Początkowo nieśmiało zaglądałaś do pustej siłowni, jedynie wtedy, gdy byłaś pewna, że nikt cię nie przyłapie. Z czasem jednak przesiadywałaś tam coraz więcej czasu, aż w końcu nakrył cię oddział specjalny na czele z twoim ukochanym. Musiałaś więc zachować zimną krew, by nie wyjść na podejrzaną. No dobra, nie chciałaś pokazać, że ci wstyd. Dlatego też, gdy zostałaś spytana, co tu robisz, odrzekłaś ze stoickim spokojem.
— Chcę nauczyć się walczyć. Wiecie, podstawowe ruchy z samoobrony. — Wyprostowałaś się z godnością.
— Ale po co się bronić, [Imię], lepiej po prostu również atakować! — Pewny głos Skippera działał ci na nerwy. Postanowiłaś jednak, że nie zirytujesz się. Wpadłaś natomiast na inny, znacznie ciekawszy pomysł...
***
— [Imię]! Wyprostuj się! — Westchnęłaś i spięłaś obolałe łopatki. Niestety, w twoim umyśle nie znajdowała się nawet iskra nadziei.

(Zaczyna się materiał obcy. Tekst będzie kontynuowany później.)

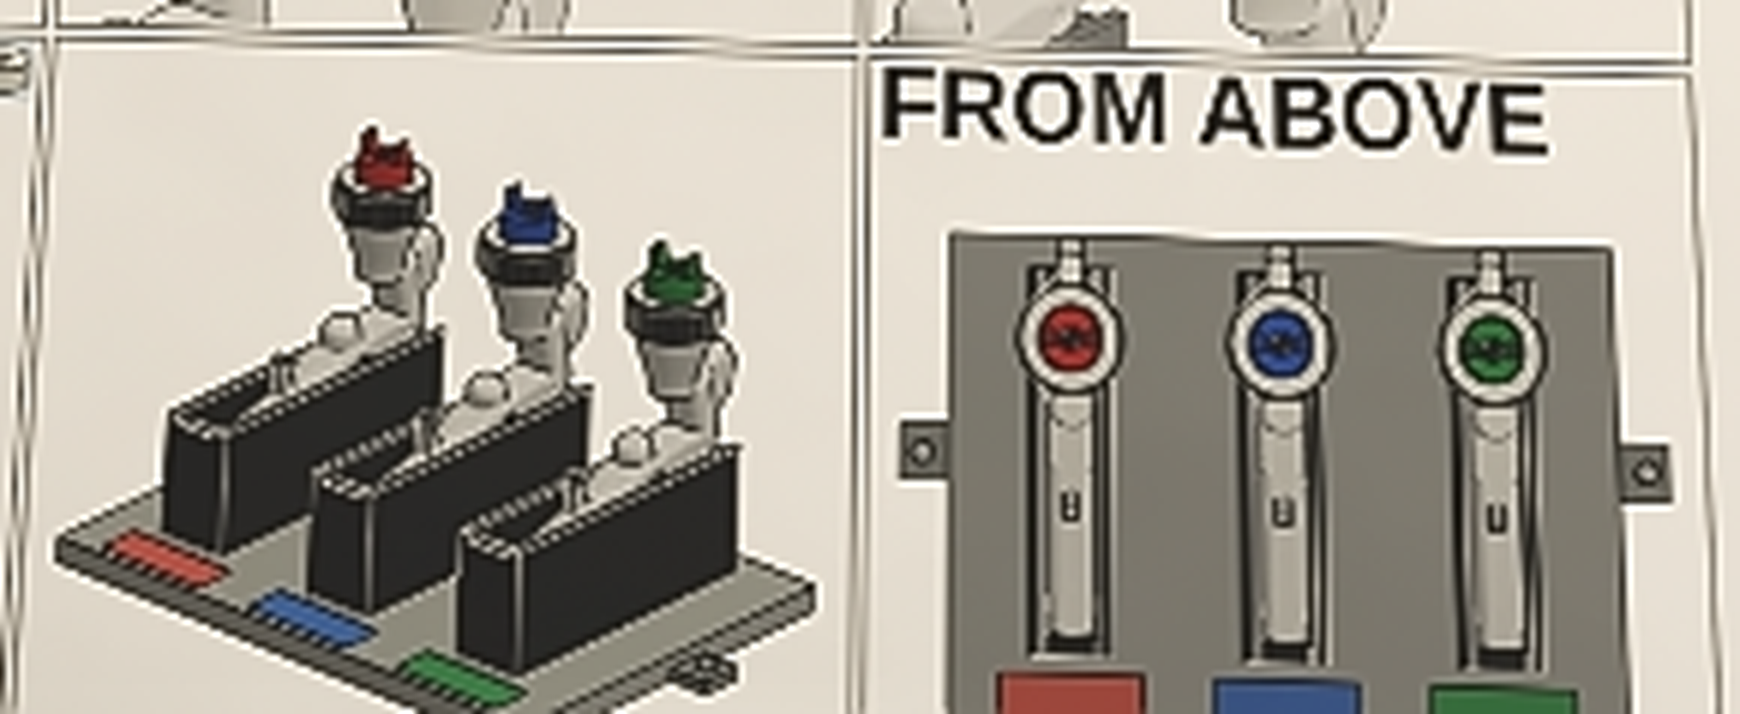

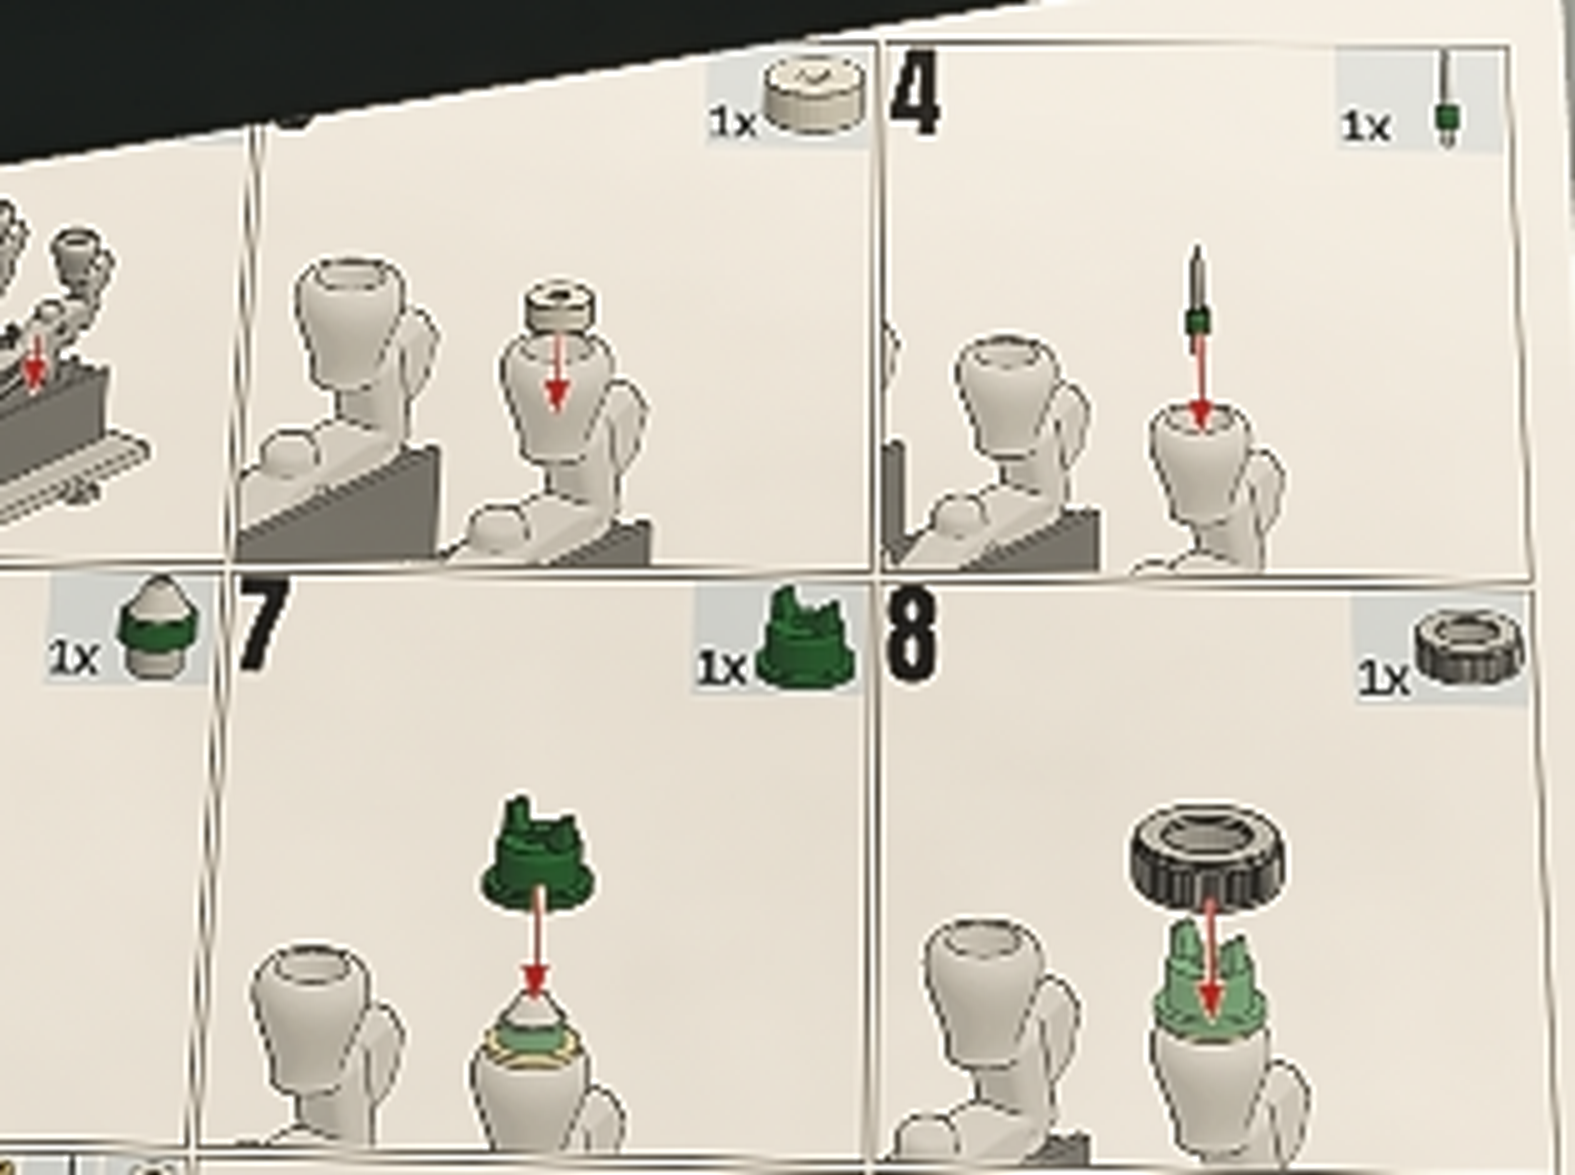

Jakkolwiek zręcznych ruchów nie robiłaś, jakkolwiek precyzyjnych ciosów nie wymierzyłaś, nie byłaś w stanie pokonać Skippera. Ba, nawet go zmylić lub wyprowadzić z czujnej równowagi.
Wasz sparing przebiegał głównie w milczeniu, jednak co jakiś czas przerywało je westchnięcie któregoś z członków oddziału (jak miło im było, że to w końcu nie oni musieli się męczyć z szefem na treningu!) lub krótkie uwagi granatowookiego, które ku twojemu jeszcze większemu zirytowaniu, były najczęściej trafne. Jednak to i tak nie wyprowadziło cię z uwagi najbardziej. W pewnym momencie czułaś, że dostajesz ogromne fory ze strony swojego partnera. A mimo to... i tak nic ci to nie dało! Nawet minimalnie większej przewagi, albo chociaż wyrównania poziomu!

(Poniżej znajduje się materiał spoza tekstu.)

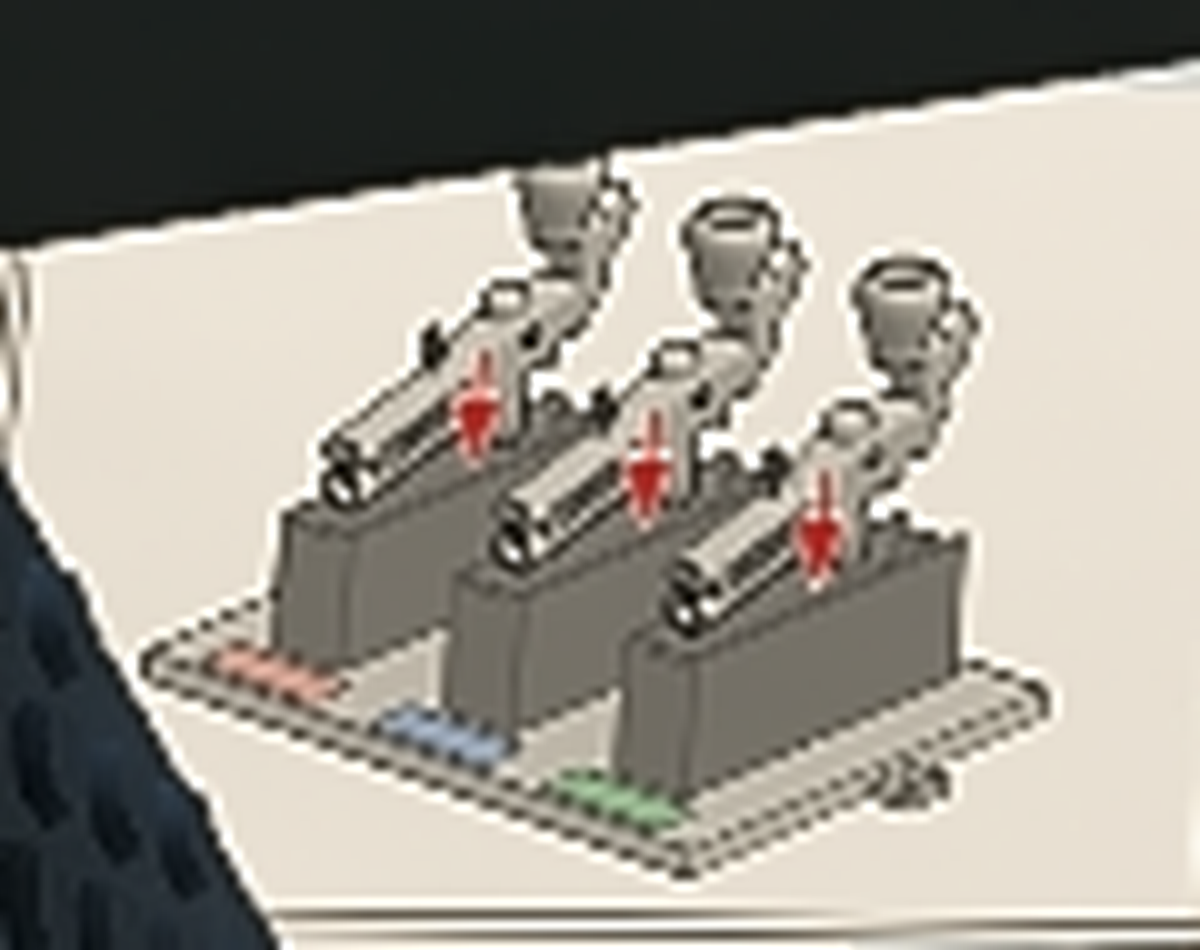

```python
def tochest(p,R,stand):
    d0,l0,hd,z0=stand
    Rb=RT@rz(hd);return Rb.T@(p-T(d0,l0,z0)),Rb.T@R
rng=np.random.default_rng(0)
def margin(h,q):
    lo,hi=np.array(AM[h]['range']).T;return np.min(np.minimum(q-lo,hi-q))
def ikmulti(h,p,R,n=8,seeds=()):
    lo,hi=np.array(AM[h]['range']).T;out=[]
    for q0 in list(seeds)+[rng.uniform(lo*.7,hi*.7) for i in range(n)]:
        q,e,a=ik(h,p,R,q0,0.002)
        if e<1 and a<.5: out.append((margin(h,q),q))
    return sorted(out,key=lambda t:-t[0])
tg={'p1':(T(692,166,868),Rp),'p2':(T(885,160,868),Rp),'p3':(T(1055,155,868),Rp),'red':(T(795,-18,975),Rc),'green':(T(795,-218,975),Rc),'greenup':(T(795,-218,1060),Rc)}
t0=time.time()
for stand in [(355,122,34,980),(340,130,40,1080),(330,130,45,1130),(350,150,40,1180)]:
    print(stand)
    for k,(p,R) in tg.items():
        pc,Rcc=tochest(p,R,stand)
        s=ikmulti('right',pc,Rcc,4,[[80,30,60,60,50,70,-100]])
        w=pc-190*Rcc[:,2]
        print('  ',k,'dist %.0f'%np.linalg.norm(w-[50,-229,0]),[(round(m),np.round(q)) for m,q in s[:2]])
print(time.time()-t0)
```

W końcu, wyczerpana nierówną walką, padłaś na materac, wzdychając ciężko. Nim jednak ktokolwiek zdążył to skomentować, gwałtownie wstałaś.
Podeszłaś do Skippera z ogniem w oczach, szykując w głowie zemstę idealną.
Ten, na szczęście dla twojego planu, zignorował cię, zajęty pławieniem się w przewadze. Ty jednak tylko stanęłaś lekko na palcach, by sięgnąć poziomu jego ucha/ przybliżyłaś się, mając jego ucho na dostępnej wysokości/ schyliłaś się, by zbliżyć się do jego ucha i owiałaś je swoim gorącym oddechem. Nie musiałaś szeptać, wystarczyło, że zniżyłabyś głos, bo reszta oddziału stała wystarczająco daleko i nic by nie usłyszeli. A jednak - specjalnie powiedziałaś to głośno i wyraźnie.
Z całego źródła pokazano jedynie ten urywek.